Стол был завален книгами.
Я провел носком по мозаике на полу.
— Весь ваш город внутри одного здания?
— Да, он уходит глубоко в гору.
— Понимаю, — сказал я, ничего не понимая.
— Начнем вашу дружбу с Высоким Языком?
В последующие три недели, когда я пытался уснуть, у меня перед глазами мельтешили буквы-букашки. Бирюзовый бассейн неба, когда я поднимал к нему взгляд, покрывался рябью каллиграфии.
Я выпивал за работой галлоны кофе и смешивал коктейли из бензедрина с шампанским.
Каждое утро М'Квайе учила меня по два часа, иногда еще по вечерам. Остальные четырнадцать часов я занимался сам.
А ночью лифт времени уносил меня на самое дно…
Мне снова шесть лет, я учу древнееврейский, греческий, латинский, арамейский.
В десять я украдкой поглядываю в «Илиаду». Когда отец не источал адский огонь или братскую любовь, он учил меня раскапывать слова в оригинале.
Боже! Как много на свете оригиналов и как много слов! В двенадцать лет я начал замечать разницу между тем, что он проповедывал, и тем, что я читал.
Энергия его догматов сжигала все возражения.
Это хуже всякой порки. Я научился держать рот закрытым и ценить поэзию Ветхого Завета.
— Боже, прости меня! Папочка, сэр, простите! Не может быть!..
И вот, когда мальчик окончил высшую школу с наградами по французскому, немецкому, испанскому и латинскому языкам, отец заявил четырнадцатилетнему шестифутовому пугалу, что хочет видеть его священником. Я помню, как уклончиво отвечал сын.
— Сэр, — говорил я, — я хотел бы поучиться еще с годик и пройти курс теологии в каком-нибудь университете. Я еще слишком молод, чтобы сразу идти в священники.
Голос бога:
— Но у тебя дар к языкам, сын мой. Ты можешь читать молитвы на всех языках в землях Вавилона. Ты рожден быть миссионером. Ты говоришь, что еще молод, но время несется водопадом. Начни раньше, и ты будешь служить богу дольше. Представляешь, сколько дополнительных радостей тебя ожидает!

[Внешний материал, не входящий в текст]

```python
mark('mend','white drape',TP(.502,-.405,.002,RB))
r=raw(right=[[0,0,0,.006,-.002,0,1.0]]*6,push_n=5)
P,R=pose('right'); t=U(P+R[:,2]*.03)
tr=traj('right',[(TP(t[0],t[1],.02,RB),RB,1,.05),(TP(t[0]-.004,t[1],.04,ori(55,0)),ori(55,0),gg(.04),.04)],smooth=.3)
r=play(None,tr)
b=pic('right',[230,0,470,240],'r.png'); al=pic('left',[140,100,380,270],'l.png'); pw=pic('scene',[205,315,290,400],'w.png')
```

Я не могу ясно вспомнить лицо отца и никогда не мог. Может, потому, что всегда боялся смотреть на него.
Несколько лет спустя, когда он лежал в черном среди цветов, плачущих прихожан, молитв, красных лиц, носовых платков, утешающе похлопывающих рук, торжественно скорбных лиц, я смотрел на него и не узнавал.
Мы встретились за девять месяцев до моего рождения, этот незнакомец и я. Он никогда не был жесток — только строг, требователен и презрителен ко всем проступкам. Он заменял мне мать. И братьев. И сестер. Он терпел меня в приходе Святого Джона, вероятно, из-за меня.
Но я никогда не знал его; и человек, лежащий теперь на катафалке, ничего не требовал от меня. Я был свободен, я мог не проповедовать. Но теперь я хотел этого. Я хотел произнести молитву, которую никогда не произносил при его жизни.